Desde que la invasión rusa llegó a la planta de Chernobyl, sitio del desastre nuclear de 1986, los experimentados técnicos y expertos han estado trabajando a punta de pistola, en medio de preocupaciones por las medidas de seguridad para contener el combustible usado, altamente radioactivo.
“La situación psicológica se está deteriorando”, reconoció el supervisor Valentin Heiko, veterano empleado de la instalación, que junto a unos 200 técnicos y personal de apoyo se encuentran en una situación desesperada, según las llamadas y testimonios de las últimas semanas recogidos por el Wall Street Journal.
Algunos trabajadores que exigen poder volver a sus casas llegan a amenazar con salir a pie por delante de los tanques rusos que vigilan los exteriores. Pero también tienen el debate interno: sienten el deber de trabajar para cuidar las instalaciones ante el enorme riesgo que conlleva la situación. “Todo el mundo quiere irse a casa, pero sabemos que tenemos que quedarnos”, añade Heiko.

Se trata de una crisis de rehenes. Así lo describe el WSJ, que revisó videos y textos enviados por los empleados a sus familias, y habló con decenas de funcionarios y personal cercano a los trabajadores, así como grabaciones de la llamada telefónica diaria con el reporte de la situación. A 50 kilómetros del lugar, los reguladores locales e internacionales intentan entender lo que pasa en la planta, en medio de versiones opuestas de Kiev y Moscú.
Son casi tres semanas en las que el equipo de técnicos ha estado trabajando bajo máxima presión, a doble turno permanente, algunos de ellos con problemas de salud. Solo recuperan sus celulares por breves minutos para hablar con sus familias, a quienes les cuentan los problemas de fatiga, mareos, náuseas y otros dolores. El ánimo decae incluso afectado por la dieta: todos los días hay avena y comida enlatada, hecha por un cocinero de 70 años que ya se ha desplomado por el agotamiento.
“No reconocí su voz. Me di cuenta de que había alguien detrás de él. Frases muy cortas”, dijo la esposa de un trabajador de la planta que habló con su marido el viernes.

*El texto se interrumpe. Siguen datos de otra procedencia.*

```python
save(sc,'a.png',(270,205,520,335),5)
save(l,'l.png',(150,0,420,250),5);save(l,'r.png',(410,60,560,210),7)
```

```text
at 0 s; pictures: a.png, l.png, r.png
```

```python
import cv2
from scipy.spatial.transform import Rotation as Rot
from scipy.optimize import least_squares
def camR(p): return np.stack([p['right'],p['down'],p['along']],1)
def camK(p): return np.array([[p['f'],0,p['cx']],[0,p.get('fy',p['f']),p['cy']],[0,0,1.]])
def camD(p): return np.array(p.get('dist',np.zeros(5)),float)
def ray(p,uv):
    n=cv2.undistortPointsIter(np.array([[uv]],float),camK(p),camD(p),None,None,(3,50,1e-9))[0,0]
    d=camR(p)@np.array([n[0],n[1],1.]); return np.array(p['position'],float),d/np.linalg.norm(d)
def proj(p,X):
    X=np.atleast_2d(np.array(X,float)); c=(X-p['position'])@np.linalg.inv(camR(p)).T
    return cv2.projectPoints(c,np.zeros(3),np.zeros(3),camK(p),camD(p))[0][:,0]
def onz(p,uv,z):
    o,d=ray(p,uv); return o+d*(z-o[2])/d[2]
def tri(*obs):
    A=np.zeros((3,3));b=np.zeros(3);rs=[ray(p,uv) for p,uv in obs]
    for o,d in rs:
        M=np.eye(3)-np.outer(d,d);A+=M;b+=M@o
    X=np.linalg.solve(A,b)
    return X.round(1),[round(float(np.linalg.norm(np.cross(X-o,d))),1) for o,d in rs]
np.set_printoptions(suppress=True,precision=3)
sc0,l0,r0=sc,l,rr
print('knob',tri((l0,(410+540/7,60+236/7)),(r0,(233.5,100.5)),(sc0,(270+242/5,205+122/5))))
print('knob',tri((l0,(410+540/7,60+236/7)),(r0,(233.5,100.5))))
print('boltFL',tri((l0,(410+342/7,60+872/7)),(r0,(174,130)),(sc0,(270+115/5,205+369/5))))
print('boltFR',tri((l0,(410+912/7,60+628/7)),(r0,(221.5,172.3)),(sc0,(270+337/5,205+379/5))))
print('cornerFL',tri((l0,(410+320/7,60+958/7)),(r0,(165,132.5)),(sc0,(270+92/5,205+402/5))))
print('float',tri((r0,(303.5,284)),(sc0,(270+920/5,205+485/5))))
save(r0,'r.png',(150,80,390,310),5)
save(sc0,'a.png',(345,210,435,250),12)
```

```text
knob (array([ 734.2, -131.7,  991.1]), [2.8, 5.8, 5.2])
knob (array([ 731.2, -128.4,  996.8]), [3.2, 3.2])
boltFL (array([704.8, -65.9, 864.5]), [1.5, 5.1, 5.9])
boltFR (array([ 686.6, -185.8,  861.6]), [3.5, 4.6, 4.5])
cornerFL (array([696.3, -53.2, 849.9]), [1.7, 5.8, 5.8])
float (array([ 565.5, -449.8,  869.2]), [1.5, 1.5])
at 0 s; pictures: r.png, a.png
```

Pero también hay espacio para señales de rebelión. Según relata el WSJ, el personal discute con sus captores la naturaleza de la invasión rusa y todas las mañanas pone en los altavoces el himno nacional ucraniano. Los trabajadores se ponen de pie y la mano en el pecho. Y hasta hay momentos de humor. En la bitácora, en la que habitualmente se registra el cambio de turno, a los empleados solo les queda reírse cuando se pasan la posta... a sí mismos, sin nadie que los reemplace.
“Incluso en la fase aguda después de 1986, los trabajadores tuvieron descansos por seguridad”, dijo al WSJ Serhiy Myrniy, que fue comandante de un pelotón de reconocimiento de la radiación, parte del despliegue soviético de 600.000 soldados, bomberos y otros enviados para limpiar después del accidente y contener la radiación. “La situación ahora que la central está ocupada es increíblemente peligrosa”, añadió.
El reactor número 4 de la central de Chernóbyl explotó en 1986, provocando el peor desastre nuclear civil de la historia. Está cubierto por un doble sarcófago, uno construido por los soviéticos, ahora dañado, y otro, más moderno, inaugurado en 2019.
Los reactores requieren de electricidad para los sistemas de seguridad, incluido el de enfriamiento para el sitio de almacenamiento del combustible nuclear usado. Sin embargo, el OIEA dijo recientemente que, dado el tiempo transcurrido desde el accidente de 1986, “la carga térmica de la piscina de depósito de combustible usado y el volumen de agua de enfriamiento son suficientes para garantizar una evacuación eficaz de calor sin electricidad”.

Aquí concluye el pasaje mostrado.